Thursday, October 6, 2011

Book Review: FreeDarko

I started a book journal a couple months ago. Basically, whenever I read a book I write a one page review with my thoughts, what I learned, what made the book good, what could have made it better, and the meaning that I took from the book. Since I started doing this I have read both of the published volumes by FreeDarko and Bethlehem Shoals. So these are just my thoughts, they're more personal than an actual review, but they're a reflection on how much I enjoyed these books.


The Macrophenomenal Pro Basketball Almanac
by: The FreeDarko Collective

This book is more of a general overview of contemporary fandom, and was published before FD's other book, "The Undisputed Guide." I owned the Almanac before the Guide, but for a long time I read occasional articles, casually. I only read it cover-to-cover after bookworming the Guide in the same way. The Almanac works well as a coffeetable book actually. You can still glean much from just glancing through the book's vivid illustration and interpretive visuals.

When it is all put together, though, it presents an active interpretation of the NBA through the lens of creative and intelligent fandom. This makes this book witty, funny, soulful, truthful, informed and entertaining.

This book profiles Kobe, Garnett,  Duncan, Arenas (who penned the foreword), Gerald Wallace and Josh Smith, Leandro Barbosa, Odom, T-Mac, Joe Johnson, Artest, Vince Carter, Marbury, Carmelo, Yao, Sheed, LeBron, Chris Paul and Amar'e, with mentions and short features on many more to provide an all-encompassing look at the NBA community.

Neither the Almanac, nor the Guide use any photographs. They generate a visual interpretation of the aforementioned ballers using art-directed illustration that makes the book both charming and richly creative. This entire volume and concept behind it, and FreeDarko itself, is creative fandom within imagined communities. These "communities" are formed based on a common interest/ fandom of the NBA and FreeDarko represents this through words and images as a raw, ongoing process of individualist creative interpretation.

Unlike the Guide, the Almanac is not focused on historical context, and was conceived as an immediate reaction to a modern immersion in NBA fandom. This is not biased by presentism, and instead displays a wealth of background research in academic disciplines including arts, math and statistics, classic literature, architecture, anatomy, naturalism, world history and geography, society, religion, psychology, philosophy, sleep theory, astronomy, culture, humanity, politics, imperialism, myth, pop culture and other sports.

When melded, this background helps create a version of the "big picture" of where the sport of basketball fits within our modern social order and daily lives. It helps us learn through the cultural lens of basketball, and contributes to our fandom and encourages our own active, intelligent observation of the game we love.



The Undisputed Guide to Pro Basketball History
by: The FreeDarko Collective

These books were well-written by authors eager to educate as well as inform. By using visual elements to complement the written narrative, FreeDarko has created a rare, genre-defying example of post-modern fandom and academic sports-pop literature. This book has subtle swagger.
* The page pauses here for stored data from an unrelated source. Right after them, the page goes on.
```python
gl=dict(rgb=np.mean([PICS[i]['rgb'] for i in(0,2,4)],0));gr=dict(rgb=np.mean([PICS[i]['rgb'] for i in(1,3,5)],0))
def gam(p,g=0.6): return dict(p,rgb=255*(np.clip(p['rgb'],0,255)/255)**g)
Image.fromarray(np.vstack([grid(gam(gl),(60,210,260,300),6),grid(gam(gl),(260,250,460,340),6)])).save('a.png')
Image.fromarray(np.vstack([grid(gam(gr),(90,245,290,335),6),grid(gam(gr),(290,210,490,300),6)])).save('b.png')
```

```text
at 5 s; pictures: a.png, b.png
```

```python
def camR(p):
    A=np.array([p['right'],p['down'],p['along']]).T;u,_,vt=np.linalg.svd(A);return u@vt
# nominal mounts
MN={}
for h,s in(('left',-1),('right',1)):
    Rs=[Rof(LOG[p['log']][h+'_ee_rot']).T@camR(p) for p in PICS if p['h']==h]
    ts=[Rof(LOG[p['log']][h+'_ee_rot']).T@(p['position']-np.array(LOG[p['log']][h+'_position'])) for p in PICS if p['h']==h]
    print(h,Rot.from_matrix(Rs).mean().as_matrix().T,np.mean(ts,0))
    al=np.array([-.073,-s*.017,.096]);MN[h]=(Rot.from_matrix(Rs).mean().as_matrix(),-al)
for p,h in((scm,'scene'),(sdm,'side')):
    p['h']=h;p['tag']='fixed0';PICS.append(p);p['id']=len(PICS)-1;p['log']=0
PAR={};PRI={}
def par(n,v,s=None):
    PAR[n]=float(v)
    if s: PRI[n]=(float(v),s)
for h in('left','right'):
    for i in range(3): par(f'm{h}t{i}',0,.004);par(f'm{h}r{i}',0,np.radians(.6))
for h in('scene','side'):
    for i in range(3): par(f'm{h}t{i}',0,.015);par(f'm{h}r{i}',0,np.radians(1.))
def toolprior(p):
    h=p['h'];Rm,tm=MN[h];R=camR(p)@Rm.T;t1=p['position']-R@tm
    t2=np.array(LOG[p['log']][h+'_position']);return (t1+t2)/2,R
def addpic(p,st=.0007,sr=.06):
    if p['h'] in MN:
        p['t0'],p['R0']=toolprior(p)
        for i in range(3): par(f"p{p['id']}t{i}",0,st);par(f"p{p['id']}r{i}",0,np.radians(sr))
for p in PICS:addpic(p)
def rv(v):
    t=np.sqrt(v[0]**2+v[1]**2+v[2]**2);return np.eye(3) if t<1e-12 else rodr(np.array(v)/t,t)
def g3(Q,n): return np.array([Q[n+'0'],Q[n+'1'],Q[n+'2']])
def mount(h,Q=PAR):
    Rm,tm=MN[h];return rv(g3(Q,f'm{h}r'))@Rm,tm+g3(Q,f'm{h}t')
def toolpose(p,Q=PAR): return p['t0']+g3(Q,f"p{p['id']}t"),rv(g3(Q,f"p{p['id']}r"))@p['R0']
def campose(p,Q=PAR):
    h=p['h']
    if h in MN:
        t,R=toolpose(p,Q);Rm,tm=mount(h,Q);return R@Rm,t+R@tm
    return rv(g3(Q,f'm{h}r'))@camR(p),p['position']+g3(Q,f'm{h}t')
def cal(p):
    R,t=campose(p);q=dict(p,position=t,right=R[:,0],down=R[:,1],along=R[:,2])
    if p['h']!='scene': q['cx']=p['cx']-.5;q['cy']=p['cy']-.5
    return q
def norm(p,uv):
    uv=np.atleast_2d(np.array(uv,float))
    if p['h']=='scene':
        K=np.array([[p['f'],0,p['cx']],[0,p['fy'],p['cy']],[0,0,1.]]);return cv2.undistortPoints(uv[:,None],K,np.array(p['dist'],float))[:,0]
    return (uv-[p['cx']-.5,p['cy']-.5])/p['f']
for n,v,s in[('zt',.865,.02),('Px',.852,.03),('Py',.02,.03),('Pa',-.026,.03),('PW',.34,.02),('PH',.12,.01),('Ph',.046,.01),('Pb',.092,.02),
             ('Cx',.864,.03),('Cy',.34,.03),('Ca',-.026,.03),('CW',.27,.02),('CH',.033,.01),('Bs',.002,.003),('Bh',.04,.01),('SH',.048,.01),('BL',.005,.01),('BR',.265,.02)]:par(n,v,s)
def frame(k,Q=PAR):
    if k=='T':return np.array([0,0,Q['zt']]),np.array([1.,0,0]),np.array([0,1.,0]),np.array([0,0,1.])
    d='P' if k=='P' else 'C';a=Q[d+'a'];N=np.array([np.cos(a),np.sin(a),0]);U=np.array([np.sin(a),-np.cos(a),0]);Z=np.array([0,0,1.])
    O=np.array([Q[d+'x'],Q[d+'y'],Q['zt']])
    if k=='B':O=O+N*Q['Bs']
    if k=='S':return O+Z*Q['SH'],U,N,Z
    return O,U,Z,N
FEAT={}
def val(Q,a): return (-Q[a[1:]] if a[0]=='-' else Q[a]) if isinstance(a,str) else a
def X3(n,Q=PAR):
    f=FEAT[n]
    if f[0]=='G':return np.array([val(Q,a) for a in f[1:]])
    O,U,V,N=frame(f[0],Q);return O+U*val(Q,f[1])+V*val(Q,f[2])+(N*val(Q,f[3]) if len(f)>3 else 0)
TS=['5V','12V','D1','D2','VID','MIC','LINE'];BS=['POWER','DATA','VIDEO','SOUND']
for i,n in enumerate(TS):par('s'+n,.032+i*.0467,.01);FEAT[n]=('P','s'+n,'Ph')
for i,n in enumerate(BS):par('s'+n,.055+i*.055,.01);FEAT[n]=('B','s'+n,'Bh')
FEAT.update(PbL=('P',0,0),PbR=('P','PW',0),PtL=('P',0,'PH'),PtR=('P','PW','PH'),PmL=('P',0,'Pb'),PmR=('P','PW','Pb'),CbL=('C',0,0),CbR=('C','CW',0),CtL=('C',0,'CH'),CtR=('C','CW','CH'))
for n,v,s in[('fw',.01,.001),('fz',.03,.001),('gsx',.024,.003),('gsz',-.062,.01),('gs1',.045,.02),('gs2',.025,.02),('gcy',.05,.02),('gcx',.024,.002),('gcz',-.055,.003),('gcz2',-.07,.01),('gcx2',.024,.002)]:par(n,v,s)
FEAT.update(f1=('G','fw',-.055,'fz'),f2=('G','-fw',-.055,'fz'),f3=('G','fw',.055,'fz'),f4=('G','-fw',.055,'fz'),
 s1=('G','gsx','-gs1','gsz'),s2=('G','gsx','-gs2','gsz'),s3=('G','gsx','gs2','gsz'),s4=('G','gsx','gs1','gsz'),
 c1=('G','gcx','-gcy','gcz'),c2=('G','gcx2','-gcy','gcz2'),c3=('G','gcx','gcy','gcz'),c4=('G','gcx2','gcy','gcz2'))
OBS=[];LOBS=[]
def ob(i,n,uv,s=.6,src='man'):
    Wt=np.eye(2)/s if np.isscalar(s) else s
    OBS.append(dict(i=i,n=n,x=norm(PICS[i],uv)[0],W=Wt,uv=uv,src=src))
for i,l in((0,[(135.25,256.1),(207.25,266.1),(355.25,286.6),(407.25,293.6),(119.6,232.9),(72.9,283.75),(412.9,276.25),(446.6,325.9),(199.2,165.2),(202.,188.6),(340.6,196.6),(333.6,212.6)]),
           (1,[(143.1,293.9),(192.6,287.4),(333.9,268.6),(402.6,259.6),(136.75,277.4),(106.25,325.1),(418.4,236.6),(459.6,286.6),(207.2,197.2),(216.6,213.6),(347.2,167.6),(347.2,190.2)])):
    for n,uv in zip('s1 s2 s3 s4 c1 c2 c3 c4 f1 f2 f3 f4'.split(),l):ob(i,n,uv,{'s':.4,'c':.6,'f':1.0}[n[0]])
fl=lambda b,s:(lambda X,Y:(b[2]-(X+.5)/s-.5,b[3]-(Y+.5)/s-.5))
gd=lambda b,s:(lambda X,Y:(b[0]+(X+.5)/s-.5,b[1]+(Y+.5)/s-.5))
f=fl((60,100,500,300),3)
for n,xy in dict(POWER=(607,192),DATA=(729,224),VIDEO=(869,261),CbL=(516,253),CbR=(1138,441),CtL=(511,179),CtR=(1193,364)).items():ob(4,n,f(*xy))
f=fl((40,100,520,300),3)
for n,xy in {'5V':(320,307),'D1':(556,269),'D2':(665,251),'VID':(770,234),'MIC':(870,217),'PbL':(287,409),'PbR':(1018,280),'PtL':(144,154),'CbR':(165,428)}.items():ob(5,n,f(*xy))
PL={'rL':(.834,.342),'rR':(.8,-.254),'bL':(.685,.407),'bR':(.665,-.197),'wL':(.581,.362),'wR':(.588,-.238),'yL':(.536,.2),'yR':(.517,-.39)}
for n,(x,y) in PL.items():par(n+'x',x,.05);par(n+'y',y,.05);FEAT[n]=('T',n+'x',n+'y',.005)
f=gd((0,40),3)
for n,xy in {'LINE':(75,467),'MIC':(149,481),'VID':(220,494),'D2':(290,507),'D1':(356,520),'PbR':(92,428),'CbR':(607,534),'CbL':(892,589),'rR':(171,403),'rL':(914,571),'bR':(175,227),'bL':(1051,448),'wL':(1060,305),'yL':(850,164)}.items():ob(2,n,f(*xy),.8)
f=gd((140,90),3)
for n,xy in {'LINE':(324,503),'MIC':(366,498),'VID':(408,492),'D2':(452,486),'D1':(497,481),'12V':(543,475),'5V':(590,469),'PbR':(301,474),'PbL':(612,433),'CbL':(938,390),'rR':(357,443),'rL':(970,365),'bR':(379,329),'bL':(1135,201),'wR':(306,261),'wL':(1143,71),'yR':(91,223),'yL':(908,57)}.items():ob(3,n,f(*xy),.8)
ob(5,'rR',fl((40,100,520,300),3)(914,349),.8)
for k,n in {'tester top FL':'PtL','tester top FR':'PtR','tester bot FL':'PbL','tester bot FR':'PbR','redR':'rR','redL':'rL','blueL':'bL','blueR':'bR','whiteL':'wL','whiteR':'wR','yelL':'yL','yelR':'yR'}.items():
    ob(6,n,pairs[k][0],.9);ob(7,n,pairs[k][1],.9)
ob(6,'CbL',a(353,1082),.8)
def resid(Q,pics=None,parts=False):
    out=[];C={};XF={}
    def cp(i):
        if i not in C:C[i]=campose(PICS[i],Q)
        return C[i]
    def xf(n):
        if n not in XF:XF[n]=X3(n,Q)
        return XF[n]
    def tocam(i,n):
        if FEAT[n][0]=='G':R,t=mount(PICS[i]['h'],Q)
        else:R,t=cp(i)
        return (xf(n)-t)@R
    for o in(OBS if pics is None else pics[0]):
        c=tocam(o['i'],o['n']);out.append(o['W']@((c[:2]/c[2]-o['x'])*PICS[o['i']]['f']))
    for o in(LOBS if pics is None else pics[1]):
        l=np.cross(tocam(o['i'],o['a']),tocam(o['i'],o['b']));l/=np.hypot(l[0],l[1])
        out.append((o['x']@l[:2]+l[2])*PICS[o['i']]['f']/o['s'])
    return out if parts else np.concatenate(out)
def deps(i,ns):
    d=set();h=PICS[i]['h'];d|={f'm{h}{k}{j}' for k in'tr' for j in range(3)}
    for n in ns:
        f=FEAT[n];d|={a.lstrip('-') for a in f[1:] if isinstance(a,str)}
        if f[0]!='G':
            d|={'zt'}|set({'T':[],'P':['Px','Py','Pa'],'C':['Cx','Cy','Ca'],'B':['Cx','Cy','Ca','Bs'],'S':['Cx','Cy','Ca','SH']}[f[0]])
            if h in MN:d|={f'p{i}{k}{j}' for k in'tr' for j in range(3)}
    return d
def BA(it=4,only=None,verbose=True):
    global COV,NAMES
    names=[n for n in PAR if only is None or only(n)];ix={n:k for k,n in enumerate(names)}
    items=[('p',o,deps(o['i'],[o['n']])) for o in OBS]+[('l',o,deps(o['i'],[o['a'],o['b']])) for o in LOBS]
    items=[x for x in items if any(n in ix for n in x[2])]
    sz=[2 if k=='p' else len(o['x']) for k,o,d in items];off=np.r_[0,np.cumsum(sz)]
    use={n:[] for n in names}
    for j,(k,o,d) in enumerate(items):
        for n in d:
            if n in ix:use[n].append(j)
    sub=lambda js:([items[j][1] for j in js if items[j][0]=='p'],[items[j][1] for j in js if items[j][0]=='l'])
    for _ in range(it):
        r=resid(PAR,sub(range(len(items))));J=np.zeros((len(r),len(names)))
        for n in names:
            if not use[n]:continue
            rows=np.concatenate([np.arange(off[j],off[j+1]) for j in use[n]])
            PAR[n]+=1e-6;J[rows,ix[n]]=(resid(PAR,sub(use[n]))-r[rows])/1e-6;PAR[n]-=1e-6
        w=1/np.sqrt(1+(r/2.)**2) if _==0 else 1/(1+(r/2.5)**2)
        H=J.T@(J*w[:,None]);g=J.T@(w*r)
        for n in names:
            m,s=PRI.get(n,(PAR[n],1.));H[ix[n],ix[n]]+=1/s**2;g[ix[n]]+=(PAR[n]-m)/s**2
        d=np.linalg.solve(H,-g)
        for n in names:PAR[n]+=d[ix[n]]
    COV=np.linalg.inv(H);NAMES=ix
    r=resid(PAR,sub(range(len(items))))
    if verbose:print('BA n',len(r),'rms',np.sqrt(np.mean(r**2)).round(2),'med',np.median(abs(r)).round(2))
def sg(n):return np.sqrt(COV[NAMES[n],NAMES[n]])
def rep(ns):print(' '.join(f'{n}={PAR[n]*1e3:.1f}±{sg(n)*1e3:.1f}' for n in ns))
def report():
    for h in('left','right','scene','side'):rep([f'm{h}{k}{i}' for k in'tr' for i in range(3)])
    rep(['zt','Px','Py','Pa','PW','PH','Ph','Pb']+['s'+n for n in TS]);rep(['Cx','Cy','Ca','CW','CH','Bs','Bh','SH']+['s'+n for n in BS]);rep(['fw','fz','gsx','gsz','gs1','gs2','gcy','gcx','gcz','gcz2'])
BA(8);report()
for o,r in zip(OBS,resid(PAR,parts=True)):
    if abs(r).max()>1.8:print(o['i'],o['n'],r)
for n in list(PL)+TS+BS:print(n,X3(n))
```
This book begins at basketball's Big Bang with James Naismith, and ends with an article on YouTube and new media communications technologies and the impact they have on the way that sports are watched. Along the way this book encompasses the growth and development of the game through it's many transitions. It also deals with the social changes happening contemporaneously to rule and playing-style changes which add a social element to the narrative and paints the NBA's colourful history onto the social landscape of the 20th century.

This book is conscious of racial bias, class bias and somewhat conscious of gender bias. There was a minimal amount of female presence in the book. This is a history of basketball, not the NBA and just one more article on the women's basketball or the WNBA would have balanced the bias.

The illustrations are incredible and simplistic and capture the creativity of the articles themselves. These visual representations include maps, charts, graphs and illustrated stats to reinforce ideas and concepts.

These books are fun, witty, smart and cool. And I love them.